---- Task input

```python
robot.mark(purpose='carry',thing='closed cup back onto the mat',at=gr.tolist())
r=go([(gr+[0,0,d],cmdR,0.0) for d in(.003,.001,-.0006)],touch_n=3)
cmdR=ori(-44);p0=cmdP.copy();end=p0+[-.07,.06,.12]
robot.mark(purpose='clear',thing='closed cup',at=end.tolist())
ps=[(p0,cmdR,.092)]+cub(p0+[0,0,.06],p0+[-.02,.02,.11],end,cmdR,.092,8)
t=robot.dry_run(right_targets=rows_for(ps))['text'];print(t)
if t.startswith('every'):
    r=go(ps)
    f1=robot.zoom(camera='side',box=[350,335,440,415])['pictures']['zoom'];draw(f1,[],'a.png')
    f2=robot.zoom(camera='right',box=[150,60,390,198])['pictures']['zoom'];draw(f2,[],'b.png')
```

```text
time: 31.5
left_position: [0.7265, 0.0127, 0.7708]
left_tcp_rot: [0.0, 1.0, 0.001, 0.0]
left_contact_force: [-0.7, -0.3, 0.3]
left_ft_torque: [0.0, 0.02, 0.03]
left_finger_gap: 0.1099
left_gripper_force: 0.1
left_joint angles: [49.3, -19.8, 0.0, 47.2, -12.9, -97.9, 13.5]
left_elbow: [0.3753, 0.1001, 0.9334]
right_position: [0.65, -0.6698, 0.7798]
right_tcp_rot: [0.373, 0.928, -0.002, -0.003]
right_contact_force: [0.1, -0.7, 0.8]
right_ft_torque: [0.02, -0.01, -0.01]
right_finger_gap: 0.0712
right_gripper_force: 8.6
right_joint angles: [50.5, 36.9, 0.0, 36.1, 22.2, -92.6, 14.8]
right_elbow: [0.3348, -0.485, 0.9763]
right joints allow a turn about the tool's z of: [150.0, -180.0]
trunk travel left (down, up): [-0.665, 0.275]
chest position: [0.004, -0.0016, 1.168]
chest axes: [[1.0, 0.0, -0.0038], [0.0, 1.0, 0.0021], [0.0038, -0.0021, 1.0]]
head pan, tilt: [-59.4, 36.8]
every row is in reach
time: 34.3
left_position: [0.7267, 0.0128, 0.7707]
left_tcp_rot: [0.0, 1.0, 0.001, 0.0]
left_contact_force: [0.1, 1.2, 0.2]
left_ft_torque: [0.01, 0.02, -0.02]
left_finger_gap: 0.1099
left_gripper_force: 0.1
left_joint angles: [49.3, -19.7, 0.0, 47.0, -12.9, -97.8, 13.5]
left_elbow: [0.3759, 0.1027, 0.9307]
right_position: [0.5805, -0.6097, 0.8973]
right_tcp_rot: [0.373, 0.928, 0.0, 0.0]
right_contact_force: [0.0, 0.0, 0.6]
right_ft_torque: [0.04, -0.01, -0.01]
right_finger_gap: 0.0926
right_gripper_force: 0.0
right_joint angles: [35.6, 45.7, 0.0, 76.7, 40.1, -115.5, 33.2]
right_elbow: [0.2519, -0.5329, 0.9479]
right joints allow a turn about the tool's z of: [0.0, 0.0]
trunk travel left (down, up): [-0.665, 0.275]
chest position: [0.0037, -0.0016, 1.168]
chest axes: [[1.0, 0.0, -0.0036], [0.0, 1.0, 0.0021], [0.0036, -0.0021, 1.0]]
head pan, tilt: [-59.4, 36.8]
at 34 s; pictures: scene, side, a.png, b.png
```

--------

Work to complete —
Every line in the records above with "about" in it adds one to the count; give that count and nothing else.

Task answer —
2